Arduinoへの入力を別のArduinoへシリアル通信する構成
Arduinoへの入力を別のArduinoへシリアル通信
スケッチは以下のようにした。送信側Arduino1ではanalogRead(A0)として電圧を読み取り、その値をSerial.write()で送信することができるが注意点が1つある。それはアナログ入力ピンは10bitつまり5Vを0~1023の範囲で読み取るのに対してSerial.write()は1バイト(8bit)で5Vを0~255の範囲で表現しなければならないという点である。スケッチではanalogRead(A0)で読み取った値を4で割った値をunsigned int8型(uint8_t)の変数で取り扱うようにした。また送信の処理を関数send()として定義してloop関数内で呼び出す。
 次に受信側のArduino2のスケッチではデータを受信の有無の判定についてはSerial.available()を用いている。

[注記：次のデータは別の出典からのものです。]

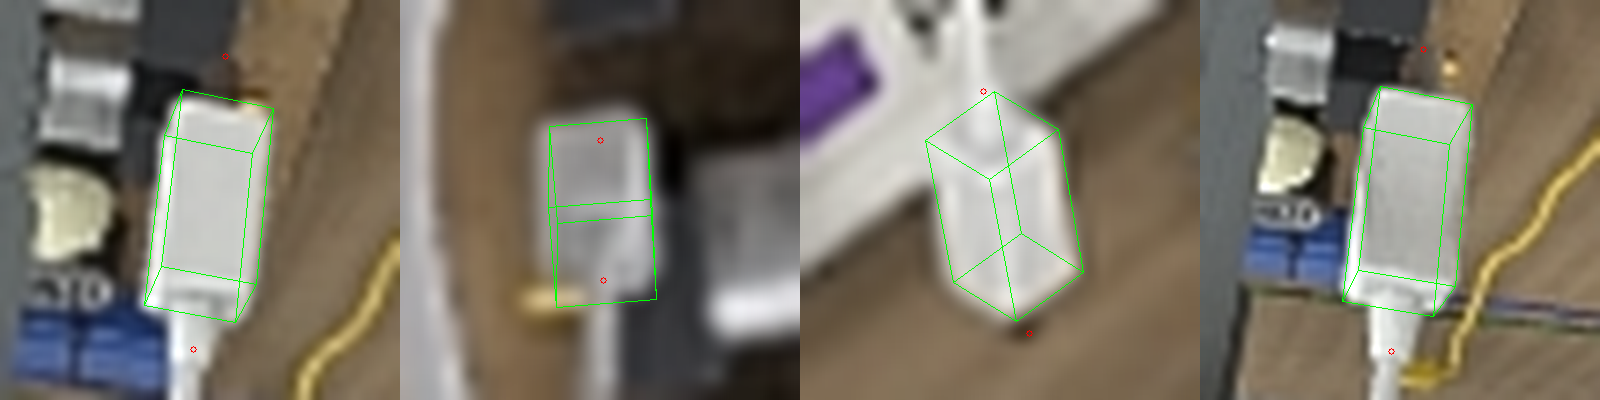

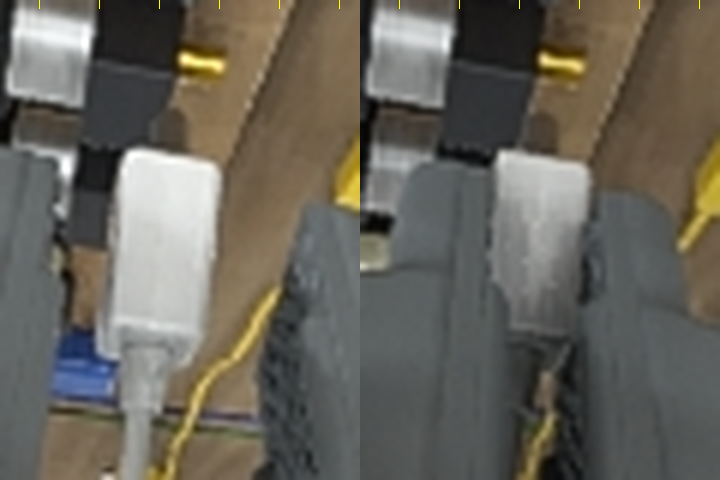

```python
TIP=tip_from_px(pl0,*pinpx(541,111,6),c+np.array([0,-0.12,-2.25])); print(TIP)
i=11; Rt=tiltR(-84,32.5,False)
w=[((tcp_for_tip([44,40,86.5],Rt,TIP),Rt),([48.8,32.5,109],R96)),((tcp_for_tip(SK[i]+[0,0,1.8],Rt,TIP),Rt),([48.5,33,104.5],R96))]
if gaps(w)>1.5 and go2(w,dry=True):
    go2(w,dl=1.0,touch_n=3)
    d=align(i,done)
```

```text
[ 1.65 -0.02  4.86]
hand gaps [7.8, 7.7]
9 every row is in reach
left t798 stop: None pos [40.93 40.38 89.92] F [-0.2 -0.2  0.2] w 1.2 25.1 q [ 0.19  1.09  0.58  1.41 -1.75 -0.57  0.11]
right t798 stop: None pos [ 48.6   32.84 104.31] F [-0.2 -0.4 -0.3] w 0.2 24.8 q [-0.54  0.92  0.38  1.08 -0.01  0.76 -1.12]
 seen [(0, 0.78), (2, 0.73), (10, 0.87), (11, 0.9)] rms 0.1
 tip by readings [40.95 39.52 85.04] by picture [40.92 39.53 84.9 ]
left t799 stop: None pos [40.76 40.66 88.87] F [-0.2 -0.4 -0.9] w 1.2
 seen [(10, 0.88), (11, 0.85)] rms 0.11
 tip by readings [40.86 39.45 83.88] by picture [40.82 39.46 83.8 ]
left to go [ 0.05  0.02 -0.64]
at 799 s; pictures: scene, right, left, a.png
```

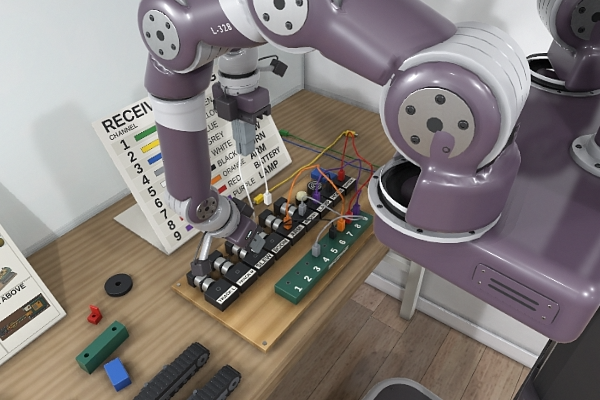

Serial.available()は受信したデータのバイト数を返す関数で、if文により0よりも大きければSerial.read()でデータを読み取る。読み出しdata自体は0~255の整数なので、まずfloat型にキャストした後に5/255を乗算することで電圧に変換し、シリアルモニタに表示させるようにしている。以上の処理を受信用の関数Read()として定義してloop関数内で呼び出す。

//送信側Arduino1のスケッチ
void setup()
{
  Serial.begin(9600);
}

void send() // 送信用の関数
{
  uint8_t data=analogRead(A0)/4; //1024→256へ変換
  Serial.write(data);
}

void loop()
{
  send();
  delay(500);
}
//受信側Arduino2のスケッチ
void setup()
{
  Serial.begin(9600);
}
void read() //受信用の関数
{
  if(Serial.available()){    //受信データが0バイトよりも大きいか
     uint8_t data=Serial.read();
     float val=(float)data*5/255; // uint8_t→float型にキャストしてから、電圧に変換
     Serial.println(val);
  }
}
void loop()
{
  read();
}

Tinkercadのシミュレーションを実行しArduino2のシリアルモニタの表示される値がArduino1に入力されている電源のノブを動かすのと連動していることが確認できる。

3. まとめ

 今回はArduinoから別のArduinoにデータを送信・受信する方法を取り上げた。またアナログ入力ピンの電圧値を取得して、シリアル通信で別のArduinoに送信する方法についても説明した。今回はアナログピンへの入力は定電圧電源を用いたが、センサをアナログピンへ入力する場合も同様の方法が使える。(実際にはセンサへの給電やセンサ出力の増幅等のレベル合わせが必要)ここまでで、有線ではあるがセンサの出力を取得しシリアル通信で別のデバイスへ送信するというIoTデバイスの実装の基礎になっている。